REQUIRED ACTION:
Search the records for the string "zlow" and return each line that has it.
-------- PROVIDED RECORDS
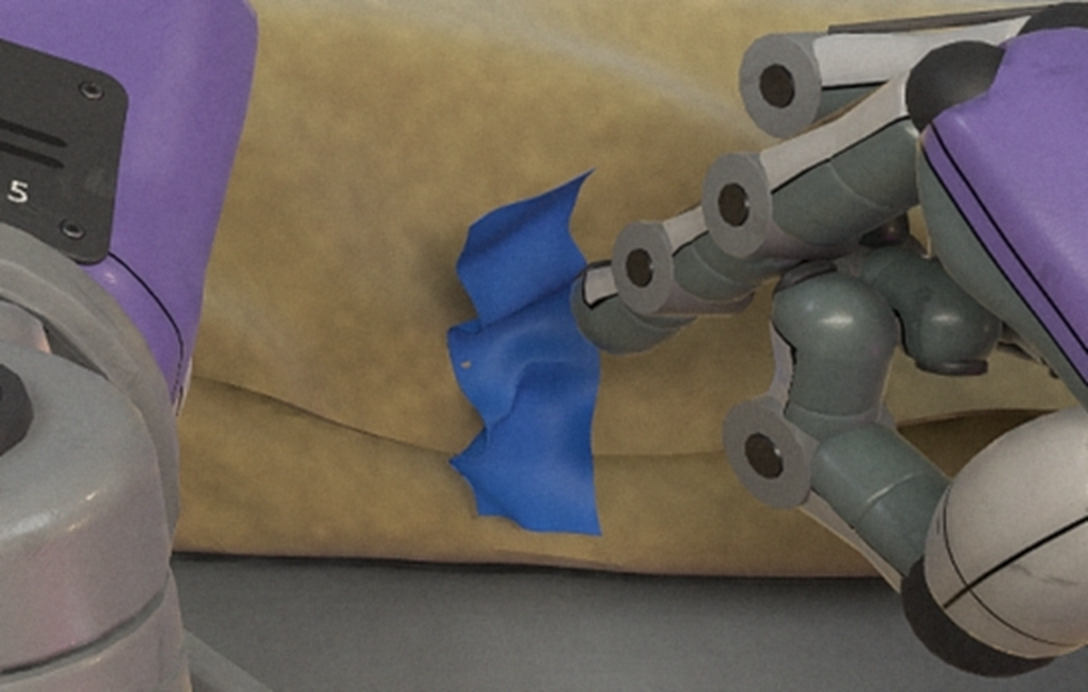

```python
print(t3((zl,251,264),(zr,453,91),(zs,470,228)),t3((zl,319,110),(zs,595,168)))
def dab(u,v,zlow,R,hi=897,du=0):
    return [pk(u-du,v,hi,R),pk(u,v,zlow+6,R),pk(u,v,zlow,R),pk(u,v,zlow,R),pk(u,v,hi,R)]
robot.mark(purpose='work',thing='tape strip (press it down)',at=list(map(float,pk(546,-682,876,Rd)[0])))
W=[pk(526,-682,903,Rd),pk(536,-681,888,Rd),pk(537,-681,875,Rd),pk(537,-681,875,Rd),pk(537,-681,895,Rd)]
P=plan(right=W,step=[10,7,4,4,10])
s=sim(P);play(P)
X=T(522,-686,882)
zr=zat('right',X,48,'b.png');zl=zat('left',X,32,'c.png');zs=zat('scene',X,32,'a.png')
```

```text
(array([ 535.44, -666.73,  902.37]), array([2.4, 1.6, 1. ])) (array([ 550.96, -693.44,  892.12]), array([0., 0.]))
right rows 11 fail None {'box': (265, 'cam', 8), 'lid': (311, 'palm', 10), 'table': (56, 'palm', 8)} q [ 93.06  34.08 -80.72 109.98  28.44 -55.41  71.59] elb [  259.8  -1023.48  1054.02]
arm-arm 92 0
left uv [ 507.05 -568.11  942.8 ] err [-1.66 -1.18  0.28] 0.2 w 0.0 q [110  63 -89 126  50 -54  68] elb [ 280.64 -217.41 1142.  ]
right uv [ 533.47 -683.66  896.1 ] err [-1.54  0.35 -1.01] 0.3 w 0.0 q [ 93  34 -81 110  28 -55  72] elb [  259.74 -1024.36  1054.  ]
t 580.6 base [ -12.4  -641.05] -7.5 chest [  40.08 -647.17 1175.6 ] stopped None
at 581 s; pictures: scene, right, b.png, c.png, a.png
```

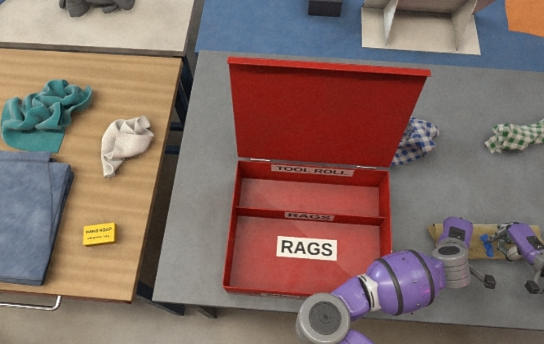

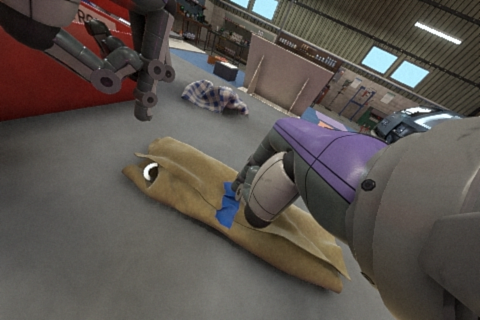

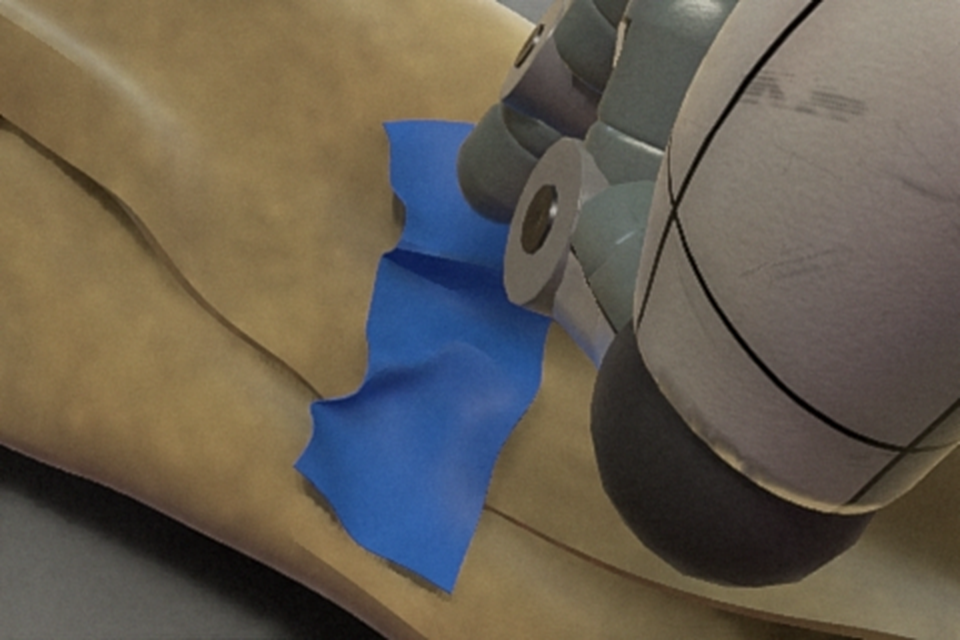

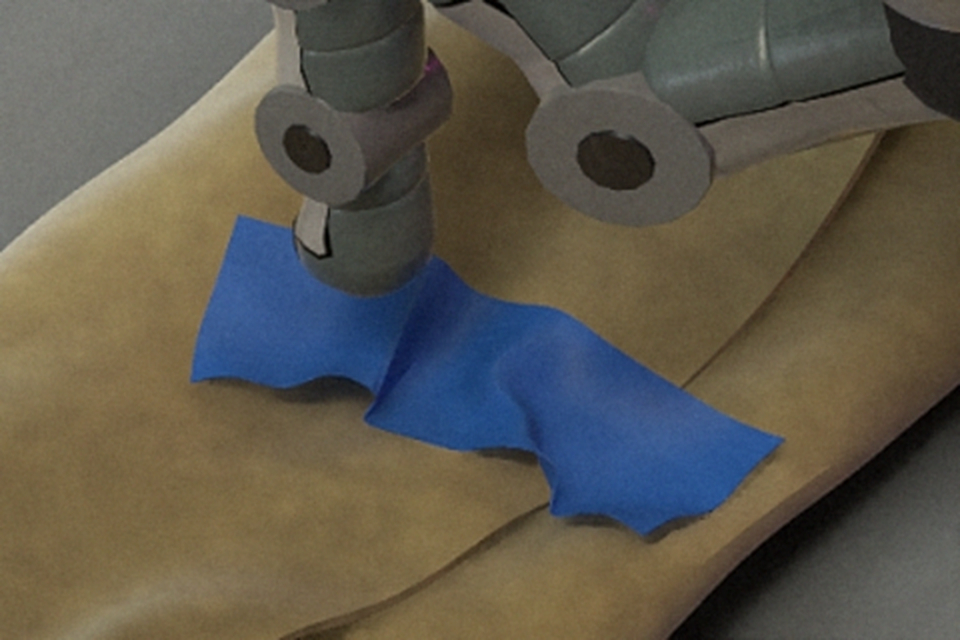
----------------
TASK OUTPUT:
def dab(u,v,zlow,R,hi=897,du=0):
    return [pk(u-du,v,hi,R),pk(u,v,zlow+6,R),pk(u,v,zlow,R),pk(u,v,zlow,R),pk(u,v,hi,R)]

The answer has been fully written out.